May 19th 2013

Open-Access Economics

by Barry Eichengreen

Barry Eichengreen is Professor of Economics at the University of California, Berkeley.
CANBERRA – The brouhaha over Carmen Reinhart’s and Kenneth Rogoff’s article “Growth in a Time of Debt” may be the most conspicuous and incendiary scholarly controversy since 1974, when two earlier economists, Robert Fogel and Stanley Engerman, published a notorious book, Time on the Cross, defending the efficiency of American plantation slavery.

As with Time on the Cross, the Reinhart/Rogoff controversy, while ostensibly stemming from the authors’ statistical procedures, is actually rooted in the purposes to which others put their study.

Some of the results reported by Fogel and Engerman were used – not by the authors themselves, it should be noted – to challenge affirmative action and question the civil-rights movement. Similarly, some of the results reported by Reinhart and Rogoff have been used by politicians and others to justify fiscal austerity.

When the problems with the Reinhart/Rogoff analysis came to light, the critics were aghast. The authors had inadvertently omitted data, used a questionable weighting scheme, and employed an erroneous observation on GDP growth. 

This raised uncomfortable questions not only about the efficacy of austerity, but also about the reliability of economic analysis. How could a flawed study have appeared first in the prestigious working-paper series of the National Bureau of Economic Research (NBER) and then in a journal of the American Economic Association? And, if this was possible, why should policymakers and a discerning public vest any credibility in economic research?

It was possible because economists are not obliged to make their data and programs publicly available when publishing scientific research. It is said that NBER working papers are even more prestigious than publication in refereed journals. Yet the Bureau does not require scholars to post their data and programs to its Web site as a condition for working-paper publication. 

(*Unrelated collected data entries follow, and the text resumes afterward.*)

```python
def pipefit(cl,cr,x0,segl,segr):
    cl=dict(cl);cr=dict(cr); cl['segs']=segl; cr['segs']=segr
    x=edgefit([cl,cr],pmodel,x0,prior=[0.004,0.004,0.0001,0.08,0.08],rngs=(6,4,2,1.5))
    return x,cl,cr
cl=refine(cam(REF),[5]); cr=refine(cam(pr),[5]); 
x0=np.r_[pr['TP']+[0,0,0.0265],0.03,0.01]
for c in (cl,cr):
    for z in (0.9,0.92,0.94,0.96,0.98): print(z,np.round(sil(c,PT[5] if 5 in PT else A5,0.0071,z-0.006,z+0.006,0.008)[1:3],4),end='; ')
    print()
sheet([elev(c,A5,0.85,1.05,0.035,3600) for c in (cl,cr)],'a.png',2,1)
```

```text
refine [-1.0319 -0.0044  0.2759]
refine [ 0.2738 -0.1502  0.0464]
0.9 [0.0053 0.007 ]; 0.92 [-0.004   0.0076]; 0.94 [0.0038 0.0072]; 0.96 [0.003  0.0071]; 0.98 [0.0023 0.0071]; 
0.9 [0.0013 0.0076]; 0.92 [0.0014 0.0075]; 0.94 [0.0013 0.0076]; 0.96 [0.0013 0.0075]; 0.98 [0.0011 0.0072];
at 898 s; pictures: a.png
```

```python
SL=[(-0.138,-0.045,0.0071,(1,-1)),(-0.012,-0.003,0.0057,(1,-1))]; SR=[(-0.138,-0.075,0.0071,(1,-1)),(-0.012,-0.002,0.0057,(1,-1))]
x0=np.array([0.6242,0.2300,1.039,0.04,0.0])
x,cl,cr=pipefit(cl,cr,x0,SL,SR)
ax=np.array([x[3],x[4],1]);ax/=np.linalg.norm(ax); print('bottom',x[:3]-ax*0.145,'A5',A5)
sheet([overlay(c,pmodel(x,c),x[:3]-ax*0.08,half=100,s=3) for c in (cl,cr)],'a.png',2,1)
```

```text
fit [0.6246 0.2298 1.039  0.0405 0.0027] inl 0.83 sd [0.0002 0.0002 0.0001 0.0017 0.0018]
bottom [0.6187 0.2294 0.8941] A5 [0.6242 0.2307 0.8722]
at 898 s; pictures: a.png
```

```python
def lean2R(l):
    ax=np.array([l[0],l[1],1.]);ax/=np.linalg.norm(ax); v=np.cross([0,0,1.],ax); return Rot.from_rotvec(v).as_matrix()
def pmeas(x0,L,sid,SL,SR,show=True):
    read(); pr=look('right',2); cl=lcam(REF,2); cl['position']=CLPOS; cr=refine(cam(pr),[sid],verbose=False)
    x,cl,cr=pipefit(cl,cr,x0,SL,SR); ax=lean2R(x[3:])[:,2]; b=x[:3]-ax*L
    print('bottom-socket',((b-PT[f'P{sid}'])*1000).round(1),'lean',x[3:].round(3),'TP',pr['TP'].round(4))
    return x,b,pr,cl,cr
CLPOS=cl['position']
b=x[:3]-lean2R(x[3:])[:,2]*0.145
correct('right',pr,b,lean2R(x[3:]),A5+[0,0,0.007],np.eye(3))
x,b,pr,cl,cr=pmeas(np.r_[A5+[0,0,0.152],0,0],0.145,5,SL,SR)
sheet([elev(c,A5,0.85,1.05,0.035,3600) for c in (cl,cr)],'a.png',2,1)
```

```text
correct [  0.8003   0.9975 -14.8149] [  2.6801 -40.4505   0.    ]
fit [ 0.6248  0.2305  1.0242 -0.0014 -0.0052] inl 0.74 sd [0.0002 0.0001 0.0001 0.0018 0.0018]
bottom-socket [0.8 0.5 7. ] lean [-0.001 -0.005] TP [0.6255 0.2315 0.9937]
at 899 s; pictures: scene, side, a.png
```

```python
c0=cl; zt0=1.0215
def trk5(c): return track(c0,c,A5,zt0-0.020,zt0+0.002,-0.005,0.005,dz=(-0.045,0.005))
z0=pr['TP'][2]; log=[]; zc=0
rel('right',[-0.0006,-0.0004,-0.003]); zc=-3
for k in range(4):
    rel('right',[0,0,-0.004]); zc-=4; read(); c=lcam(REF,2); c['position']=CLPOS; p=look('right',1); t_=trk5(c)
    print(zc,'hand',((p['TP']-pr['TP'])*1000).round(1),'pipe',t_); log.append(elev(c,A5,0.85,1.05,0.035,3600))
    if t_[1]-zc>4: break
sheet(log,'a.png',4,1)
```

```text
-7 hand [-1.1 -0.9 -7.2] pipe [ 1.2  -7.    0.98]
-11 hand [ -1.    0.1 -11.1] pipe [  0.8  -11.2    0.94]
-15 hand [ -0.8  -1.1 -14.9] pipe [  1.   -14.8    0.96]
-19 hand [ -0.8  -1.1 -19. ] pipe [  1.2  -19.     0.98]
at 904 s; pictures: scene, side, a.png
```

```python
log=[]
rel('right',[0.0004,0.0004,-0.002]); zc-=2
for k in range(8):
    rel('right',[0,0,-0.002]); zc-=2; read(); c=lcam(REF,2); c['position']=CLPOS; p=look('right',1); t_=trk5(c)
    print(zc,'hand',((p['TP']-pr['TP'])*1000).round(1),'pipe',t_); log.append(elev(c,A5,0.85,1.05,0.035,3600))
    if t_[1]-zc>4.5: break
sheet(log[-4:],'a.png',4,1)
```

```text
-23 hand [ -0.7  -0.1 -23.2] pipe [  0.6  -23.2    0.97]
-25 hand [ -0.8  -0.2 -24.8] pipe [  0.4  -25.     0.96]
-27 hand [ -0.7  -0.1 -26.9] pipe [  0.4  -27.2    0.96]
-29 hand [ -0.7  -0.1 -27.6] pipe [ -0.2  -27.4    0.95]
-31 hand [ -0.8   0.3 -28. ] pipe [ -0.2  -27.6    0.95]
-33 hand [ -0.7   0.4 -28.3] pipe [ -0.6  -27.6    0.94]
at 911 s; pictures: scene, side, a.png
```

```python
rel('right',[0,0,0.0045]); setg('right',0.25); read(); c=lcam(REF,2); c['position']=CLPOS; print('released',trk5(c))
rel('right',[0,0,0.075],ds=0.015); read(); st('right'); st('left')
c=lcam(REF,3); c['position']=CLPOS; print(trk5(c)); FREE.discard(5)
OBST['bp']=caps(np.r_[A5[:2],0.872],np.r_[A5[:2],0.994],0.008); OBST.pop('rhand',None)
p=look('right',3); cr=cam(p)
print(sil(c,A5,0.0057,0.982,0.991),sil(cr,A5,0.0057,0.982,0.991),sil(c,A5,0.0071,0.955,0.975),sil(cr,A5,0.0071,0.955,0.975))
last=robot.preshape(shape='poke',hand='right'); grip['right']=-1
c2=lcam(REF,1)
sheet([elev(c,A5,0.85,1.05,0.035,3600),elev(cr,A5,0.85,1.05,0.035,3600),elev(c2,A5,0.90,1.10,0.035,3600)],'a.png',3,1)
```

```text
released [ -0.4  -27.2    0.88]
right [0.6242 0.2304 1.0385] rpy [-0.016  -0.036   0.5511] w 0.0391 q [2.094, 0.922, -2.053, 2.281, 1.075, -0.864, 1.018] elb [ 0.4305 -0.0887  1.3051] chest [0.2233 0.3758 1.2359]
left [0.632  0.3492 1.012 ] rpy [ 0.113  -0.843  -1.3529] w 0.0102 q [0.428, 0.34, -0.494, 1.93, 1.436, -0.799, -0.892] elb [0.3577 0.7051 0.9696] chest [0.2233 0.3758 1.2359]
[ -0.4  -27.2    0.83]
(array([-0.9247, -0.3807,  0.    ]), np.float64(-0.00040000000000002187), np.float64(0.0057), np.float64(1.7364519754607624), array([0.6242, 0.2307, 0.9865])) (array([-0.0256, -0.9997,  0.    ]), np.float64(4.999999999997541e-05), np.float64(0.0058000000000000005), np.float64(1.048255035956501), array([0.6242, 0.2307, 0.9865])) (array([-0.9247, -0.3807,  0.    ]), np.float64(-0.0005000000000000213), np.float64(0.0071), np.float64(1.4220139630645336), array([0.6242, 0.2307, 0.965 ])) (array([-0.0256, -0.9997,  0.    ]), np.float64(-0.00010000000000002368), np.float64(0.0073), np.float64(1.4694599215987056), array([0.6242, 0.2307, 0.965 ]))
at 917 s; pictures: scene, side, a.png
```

Independent scholars seeking to replicate these studies’ findings must first replicate the data and then replicate the programs. And, as empirical economics has progressed, the difficulty of doing so has grown. Reinhart and Rogoff may have used a relatively small set of mostly publicly available data, but the profession as a whole is using ever-larger tailor-made data sets.

Big data promises big progress. But large data sets also make replication impossible without the author’s cooperation. And the incentive for authors to cooperate is, at best, mixed. It is therefore the responsibility of editorial boards and the directors of organizations like the NBER to make open access obligatory. 

Moreover, in a discipline that regards ingenuity as the ultimate virtue, those who engage in the grunt work of data cleaning and replication receive few rewards. Nobel prizes are not awarded for constructing new historical estimates of GDP that allow policy analysis to be extended back in time.

Then there is the fact that correlation is not causation. In the case of Reinhart and Rogoff, the observation that highly indebted countries grow more slowly, even if true, does not tell us anything about whether high debt causes slow growth or vice versa. 

These are difficult questions, but they have simple solutions. What is needed is not more sophisticated statistical methods, but serious historical analysis of the political and economic particulars of specific historical cases in which countries were burdened with heavy debts. A proper historical analysis would help to identify cases in which debt was incurred for reasons other than the state of the economy, so that causality arguably runs from debt to growth, rather than the other way around.

Economic historians have shown how this can be done. My Berkeley colleagues David and Christina Romer, for example, faced an analogous problem when seeking to determine whether monetary-policy shocks affect economic growth. They used careful historical analysis to identify and focus on cases in which the policy stance changed for reasons not having to do with the current state of the economy. Doing so allowed them to isolate the impact of monetary shocks on growth.

Statistics are helpful. But in economics, as in other lines of social inquiry, they are no substitute for proper historical analysis.

In impugning the authors’ motives and criticizing the uses to which others have put their research, critics of Reinhart and Rogoff have taken their eye off the ball. The real problem is scholarly procedures and priorities, not motives. If the problem of procedures and priorities is addressed, the fact that politicians are tempted to misuse scholarly analysis for their own ends will take care of itself. 

In other words, what is true of the economy is equally true of economic analysis. A crisis is a terrible thing to waste.